System ground is the most critical area and foundation related to noise and EMI problems on the board. The most practical way to minimize these problems is to have a separate ground plane.

What is Ground Noise?

Each signal originating from a circuit (for example, a driver) has a return current flow to the source by ground path. As the frequency increases, or even for simple but high-current switching like relays, there is a voltage drop due to line impedance generating interference in the grounding scheme. The return path is always through the least resistance. For DC signals, that is the lowest resistive path. For high frequency signals, that is the lowest impedance path. This explains how a ground plane simplifies the issue and is the key to making sure of signal integrity.
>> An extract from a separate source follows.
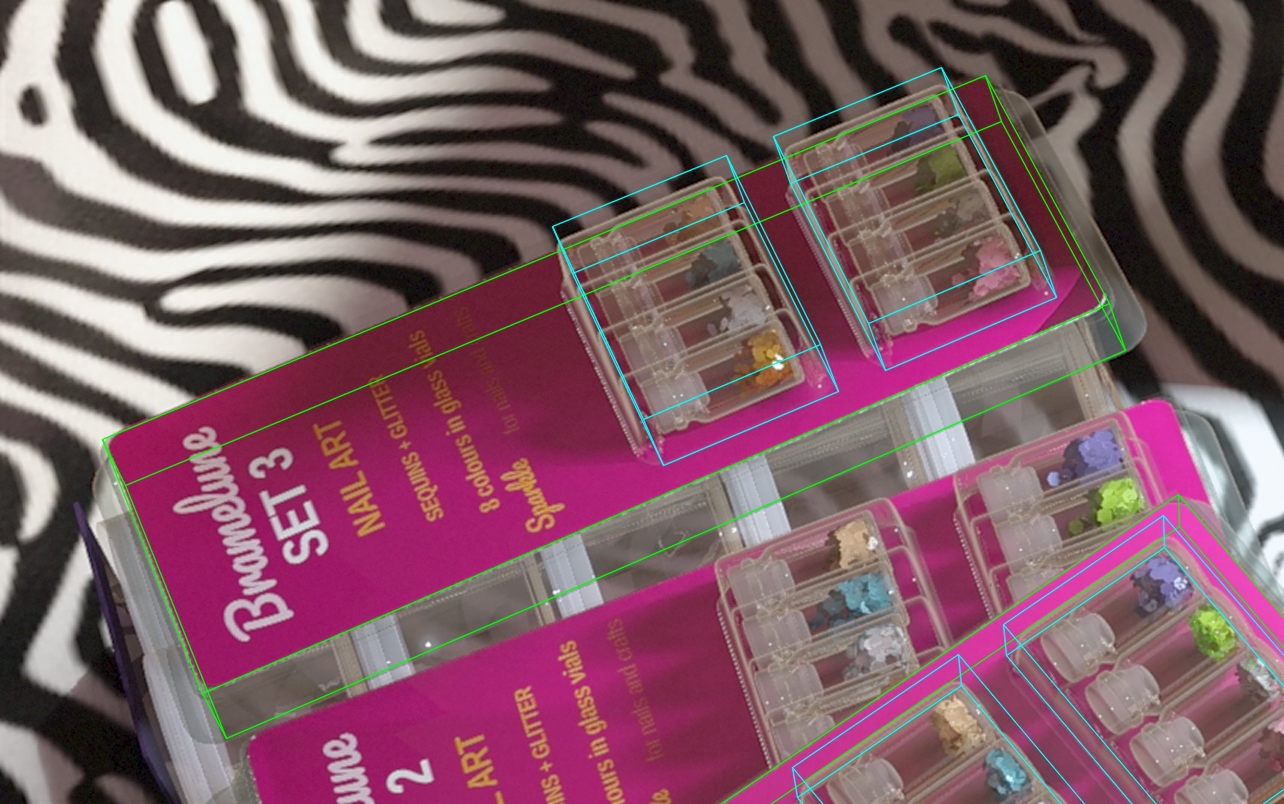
TI does not recommend that the digital return signals propagate inside the analog return (ground) area; therefore, the designer must split the ground plane to keep all the digital signal return loops within the ground area. Splitting needs to be done carefully. Many designs use a single (common) voltage regulator to generate a digital and analog supply of the same voltage level (for example, 3.3V). Users need to isolate the analog rail and digital supply rails and the respective grounds from each other. Be careful while isolating the ground, as both grounds have to be shorted somewhere. Figure 9-2 shows how possible return paths for digital signals are not allowed to form a loop passing through the analog ground. On each design, decide the common point considering the component placements and so forth. Do not add any inductors (ferrite bead) or resistors (not even zero Ω) in the series with any ground trace. The impedance increases due to associated inductance at a high frequency, causing a voltage differential. Do not route a signal referenced to digital ground over analog ground or the other direction.